Productiegerichte paardenhouderijen vallen onder de regeling voor agrarische bedrijven. In de praktijk komen dit soort bedrijven niet of nauwelijks voor. Vaak is er sprake van een mengvorm tussen fokken, trainen en handelen in paarden: de gebruiksgerichte paardenhouderij. De bestaande gebruiksgerichte paardenhouderijen zijn bestemd als "Agrarisch - Paardenhouderij". Omdat het hier om een bijzondere agrarische bedrijfstak gaat, die meer gericht is op het gebruik (trainen, beleren, keuren, bieden van pensionstal) van de paarden dan het fokken en leveren van een agrarisch product is er voor gekozen deze bedrijfstak niet overal bij recht toe te staan. De ruimtelijke uitstraling van deze bedrijven is anders dan die van andere agrarische bedrijven, er staan bijvoorbeeld veel meer bouwwerken zoals: hekken, paardenbakken, longeerruimtes, springtoestellen en lichtmasten. Ook hier geldt dat binnen de bestemmingsvlakken een bouwvlak is aangegeven. Binnen dit bouwvlak mag de bebouwing ten behoeve van de paardenhouderij worden opgericht. Bebouwing en andere bouwwerken zoals een paardenbak, stap- en trainingsmolen of springtoestellen zijn alleen binnen het bouwvlak toegestaan.

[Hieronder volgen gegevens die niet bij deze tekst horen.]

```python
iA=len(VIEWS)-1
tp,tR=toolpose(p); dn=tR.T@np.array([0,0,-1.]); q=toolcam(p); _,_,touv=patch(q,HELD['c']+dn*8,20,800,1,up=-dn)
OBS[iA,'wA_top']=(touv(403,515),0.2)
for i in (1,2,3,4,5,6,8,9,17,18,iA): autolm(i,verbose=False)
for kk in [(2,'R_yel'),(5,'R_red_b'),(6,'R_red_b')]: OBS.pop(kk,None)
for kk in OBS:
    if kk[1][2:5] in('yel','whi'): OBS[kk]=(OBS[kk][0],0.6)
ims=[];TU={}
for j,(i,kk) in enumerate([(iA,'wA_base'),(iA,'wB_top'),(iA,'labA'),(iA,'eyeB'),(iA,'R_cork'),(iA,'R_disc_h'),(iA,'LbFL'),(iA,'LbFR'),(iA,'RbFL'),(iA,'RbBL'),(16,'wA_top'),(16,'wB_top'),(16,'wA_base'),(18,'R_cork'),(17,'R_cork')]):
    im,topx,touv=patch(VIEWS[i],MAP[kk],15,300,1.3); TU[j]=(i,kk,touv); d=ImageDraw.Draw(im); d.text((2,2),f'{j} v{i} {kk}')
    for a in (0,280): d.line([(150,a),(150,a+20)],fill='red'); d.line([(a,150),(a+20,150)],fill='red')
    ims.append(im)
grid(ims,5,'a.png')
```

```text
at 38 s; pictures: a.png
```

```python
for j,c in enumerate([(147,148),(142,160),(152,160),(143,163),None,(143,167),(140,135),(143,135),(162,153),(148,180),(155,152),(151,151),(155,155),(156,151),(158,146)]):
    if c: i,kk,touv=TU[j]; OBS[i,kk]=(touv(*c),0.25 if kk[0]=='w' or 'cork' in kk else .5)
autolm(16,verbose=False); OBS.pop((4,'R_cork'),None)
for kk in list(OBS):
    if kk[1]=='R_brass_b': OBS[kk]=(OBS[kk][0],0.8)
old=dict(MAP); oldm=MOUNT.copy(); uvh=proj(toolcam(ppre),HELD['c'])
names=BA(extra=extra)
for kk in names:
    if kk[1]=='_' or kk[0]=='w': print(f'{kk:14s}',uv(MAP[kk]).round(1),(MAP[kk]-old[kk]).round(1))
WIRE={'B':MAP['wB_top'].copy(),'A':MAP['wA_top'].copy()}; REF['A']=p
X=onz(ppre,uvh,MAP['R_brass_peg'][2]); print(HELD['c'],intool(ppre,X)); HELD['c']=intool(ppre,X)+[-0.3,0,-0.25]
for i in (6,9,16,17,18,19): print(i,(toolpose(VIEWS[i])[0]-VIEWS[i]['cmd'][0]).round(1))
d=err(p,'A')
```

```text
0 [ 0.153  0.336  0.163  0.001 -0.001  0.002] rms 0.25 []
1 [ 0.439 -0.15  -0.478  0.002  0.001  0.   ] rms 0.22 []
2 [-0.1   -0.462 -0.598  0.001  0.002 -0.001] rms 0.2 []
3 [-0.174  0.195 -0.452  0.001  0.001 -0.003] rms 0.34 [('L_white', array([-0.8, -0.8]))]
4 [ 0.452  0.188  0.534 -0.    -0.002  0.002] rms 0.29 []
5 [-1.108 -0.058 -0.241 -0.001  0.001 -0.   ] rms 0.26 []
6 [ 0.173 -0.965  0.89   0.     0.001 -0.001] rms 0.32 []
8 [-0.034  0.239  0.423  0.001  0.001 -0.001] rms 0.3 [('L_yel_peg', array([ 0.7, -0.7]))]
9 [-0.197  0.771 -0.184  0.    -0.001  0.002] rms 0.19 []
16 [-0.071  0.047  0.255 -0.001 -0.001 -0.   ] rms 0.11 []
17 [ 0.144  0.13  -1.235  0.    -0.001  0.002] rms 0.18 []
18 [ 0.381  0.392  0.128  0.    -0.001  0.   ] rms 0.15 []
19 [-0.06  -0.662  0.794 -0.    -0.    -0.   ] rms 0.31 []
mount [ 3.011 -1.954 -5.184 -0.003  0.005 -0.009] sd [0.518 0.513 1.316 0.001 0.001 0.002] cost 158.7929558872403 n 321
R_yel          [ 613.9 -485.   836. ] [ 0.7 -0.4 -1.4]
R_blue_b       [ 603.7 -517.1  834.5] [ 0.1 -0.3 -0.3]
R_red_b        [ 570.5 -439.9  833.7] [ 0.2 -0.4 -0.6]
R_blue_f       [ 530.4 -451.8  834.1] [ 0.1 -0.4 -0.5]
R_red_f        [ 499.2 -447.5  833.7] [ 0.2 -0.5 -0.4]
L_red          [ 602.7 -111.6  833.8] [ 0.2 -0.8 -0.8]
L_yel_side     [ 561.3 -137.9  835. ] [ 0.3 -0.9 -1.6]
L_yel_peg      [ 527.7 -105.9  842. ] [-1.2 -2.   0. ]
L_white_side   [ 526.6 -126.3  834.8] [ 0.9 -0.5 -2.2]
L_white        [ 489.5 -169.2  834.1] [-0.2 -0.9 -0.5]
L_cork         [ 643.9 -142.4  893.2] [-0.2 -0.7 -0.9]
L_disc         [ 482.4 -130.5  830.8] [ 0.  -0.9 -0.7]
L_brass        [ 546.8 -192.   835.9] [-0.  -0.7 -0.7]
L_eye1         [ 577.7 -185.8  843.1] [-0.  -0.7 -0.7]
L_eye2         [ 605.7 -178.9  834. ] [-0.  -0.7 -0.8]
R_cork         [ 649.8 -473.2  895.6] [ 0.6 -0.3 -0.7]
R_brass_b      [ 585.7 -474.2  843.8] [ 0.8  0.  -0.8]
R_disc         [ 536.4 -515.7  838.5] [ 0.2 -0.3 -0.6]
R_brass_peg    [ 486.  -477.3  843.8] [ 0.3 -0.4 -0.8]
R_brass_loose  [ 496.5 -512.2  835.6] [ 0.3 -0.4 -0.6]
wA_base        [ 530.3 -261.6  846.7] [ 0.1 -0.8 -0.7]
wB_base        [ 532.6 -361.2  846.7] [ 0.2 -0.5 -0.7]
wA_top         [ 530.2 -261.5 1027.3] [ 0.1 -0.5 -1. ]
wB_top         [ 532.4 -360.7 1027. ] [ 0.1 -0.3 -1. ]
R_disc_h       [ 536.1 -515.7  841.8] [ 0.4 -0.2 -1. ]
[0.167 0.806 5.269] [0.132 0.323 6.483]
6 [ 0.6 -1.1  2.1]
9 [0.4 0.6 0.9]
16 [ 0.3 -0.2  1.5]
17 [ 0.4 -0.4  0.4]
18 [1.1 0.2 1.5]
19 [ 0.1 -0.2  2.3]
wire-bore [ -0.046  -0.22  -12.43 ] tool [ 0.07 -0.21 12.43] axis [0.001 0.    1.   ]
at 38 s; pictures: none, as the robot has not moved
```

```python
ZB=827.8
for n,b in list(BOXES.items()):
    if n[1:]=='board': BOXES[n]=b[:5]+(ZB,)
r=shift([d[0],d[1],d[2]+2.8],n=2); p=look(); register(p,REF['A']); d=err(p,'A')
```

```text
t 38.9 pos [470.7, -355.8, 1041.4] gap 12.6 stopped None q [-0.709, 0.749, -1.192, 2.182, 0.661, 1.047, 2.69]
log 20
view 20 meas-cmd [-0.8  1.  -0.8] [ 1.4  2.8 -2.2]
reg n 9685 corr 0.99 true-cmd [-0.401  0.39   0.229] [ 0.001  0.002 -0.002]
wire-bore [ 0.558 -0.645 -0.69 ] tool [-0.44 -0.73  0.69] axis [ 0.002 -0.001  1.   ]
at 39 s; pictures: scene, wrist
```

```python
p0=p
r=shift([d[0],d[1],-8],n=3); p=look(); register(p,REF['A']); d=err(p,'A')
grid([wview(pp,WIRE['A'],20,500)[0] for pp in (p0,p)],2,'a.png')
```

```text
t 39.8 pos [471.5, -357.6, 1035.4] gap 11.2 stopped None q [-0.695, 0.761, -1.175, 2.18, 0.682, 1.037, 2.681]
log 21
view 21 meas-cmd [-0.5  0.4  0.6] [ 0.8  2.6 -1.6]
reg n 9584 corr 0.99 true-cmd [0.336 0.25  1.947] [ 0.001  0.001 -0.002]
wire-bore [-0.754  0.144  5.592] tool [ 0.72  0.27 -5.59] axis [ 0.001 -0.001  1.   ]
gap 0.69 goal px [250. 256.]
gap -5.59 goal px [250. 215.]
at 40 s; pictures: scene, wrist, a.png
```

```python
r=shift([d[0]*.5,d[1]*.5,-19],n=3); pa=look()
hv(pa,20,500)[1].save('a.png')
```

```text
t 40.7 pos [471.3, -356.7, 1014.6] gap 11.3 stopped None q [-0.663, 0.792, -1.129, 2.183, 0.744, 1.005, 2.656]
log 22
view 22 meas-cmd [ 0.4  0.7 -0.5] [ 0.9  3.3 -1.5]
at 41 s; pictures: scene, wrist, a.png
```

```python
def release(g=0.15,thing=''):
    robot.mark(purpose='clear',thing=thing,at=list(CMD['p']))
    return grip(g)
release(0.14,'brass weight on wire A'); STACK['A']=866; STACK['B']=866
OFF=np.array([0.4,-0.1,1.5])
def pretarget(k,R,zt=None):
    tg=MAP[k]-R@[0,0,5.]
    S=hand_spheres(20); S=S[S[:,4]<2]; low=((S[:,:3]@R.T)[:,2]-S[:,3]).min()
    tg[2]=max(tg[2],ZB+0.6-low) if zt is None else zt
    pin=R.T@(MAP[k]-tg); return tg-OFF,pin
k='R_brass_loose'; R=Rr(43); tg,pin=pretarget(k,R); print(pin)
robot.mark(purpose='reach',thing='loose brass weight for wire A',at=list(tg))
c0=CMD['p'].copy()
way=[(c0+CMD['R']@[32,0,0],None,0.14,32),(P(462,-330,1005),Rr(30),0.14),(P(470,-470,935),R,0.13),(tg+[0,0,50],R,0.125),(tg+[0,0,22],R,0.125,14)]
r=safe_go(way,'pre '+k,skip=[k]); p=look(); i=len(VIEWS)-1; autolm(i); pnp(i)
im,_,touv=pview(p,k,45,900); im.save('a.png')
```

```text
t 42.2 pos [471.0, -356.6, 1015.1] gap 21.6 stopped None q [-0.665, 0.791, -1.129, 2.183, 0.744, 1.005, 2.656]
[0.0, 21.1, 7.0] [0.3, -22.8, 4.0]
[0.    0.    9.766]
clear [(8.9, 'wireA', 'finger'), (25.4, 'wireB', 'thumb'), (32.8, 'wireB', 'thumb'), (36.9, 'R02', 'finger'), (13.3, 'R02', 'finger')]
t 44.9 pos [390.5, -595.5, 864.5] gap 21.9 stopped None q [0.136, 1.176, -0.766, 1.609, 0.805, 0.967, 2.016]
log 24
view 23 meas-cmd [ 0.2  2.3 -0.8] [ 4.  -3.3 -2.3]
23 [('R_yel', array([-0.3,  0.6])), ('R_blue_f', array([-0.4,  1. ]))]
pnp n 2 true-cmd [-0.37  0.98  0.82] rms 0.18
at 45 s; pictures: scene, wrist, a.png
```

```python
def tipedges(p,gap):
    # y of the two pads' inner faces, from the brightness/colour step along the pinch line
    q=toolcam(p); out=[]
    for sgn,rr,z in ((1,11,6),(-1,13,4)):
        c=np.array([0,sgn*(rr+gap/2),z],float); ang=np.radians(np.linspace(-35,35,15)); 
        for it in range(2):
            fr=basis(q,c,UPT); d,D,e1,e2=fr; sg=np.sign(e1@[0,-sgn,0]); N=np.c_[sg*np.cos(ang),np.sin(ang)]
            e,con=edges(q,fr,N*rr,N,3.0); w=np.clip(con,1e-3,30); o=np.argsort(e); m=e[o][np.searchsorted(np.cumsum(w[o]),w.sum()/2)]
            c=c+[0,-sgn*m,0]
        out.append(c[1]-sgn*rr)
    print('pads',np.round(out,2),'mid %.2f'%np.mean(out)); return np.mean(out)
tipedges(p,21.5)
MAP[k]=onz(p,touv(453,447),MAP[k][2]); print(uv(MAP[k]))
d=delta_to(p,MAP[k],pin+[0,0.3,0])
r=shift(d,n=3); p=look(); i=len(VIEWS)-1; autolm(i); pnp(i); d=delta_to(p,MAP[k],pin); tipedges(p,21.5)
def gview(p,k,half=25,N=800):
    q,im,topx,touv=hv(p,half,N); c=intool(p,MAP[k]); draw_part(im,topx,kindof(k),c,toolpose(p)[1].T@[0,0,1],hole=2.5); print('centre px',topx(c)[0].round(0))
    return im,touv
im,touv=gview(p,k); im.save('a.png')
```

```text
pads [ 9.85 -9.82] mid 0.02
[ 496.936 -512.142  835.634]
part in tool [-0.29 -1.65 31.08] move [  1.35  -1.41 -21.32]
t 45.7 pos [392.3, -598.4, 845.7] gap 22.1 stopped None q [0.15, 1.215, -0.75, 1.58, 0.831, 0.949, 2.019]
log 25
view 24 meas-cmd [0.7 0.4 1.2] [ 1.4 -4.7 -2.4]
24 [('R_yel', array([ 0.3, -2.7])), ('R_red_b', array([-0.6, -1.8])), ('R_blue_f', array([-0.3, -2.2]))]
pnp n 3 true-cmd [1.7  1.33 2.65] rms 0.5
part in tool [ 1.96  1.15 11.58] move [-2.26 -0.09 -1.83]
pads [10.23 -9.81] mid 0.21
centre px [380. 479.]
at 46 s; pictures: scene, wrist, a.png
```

Nieuwe gebruiksgerichte paardenhouderijen zijn mogelijk via een wijzigingsbevoegdheid. Met deze wijzigingsbevoegdheid kan de bestemming "Agrarisch - Agrarisch bedrijf" worden gewijzigd in de bestemming "Agrarisch - Paardenhouderij". Naar verwachting komen binnen de planperiode veel kavels vrij als gevolg van bedrijfsbeëindigingen. De gemeente wil zuinig omgaan met de ruimte en stimuleert daarom hergebruik van bestaande bedrijfsgebouwen. Nieuwvestiging van een gebruiksgerichte paardenhouderij is daarom niet mogelijk.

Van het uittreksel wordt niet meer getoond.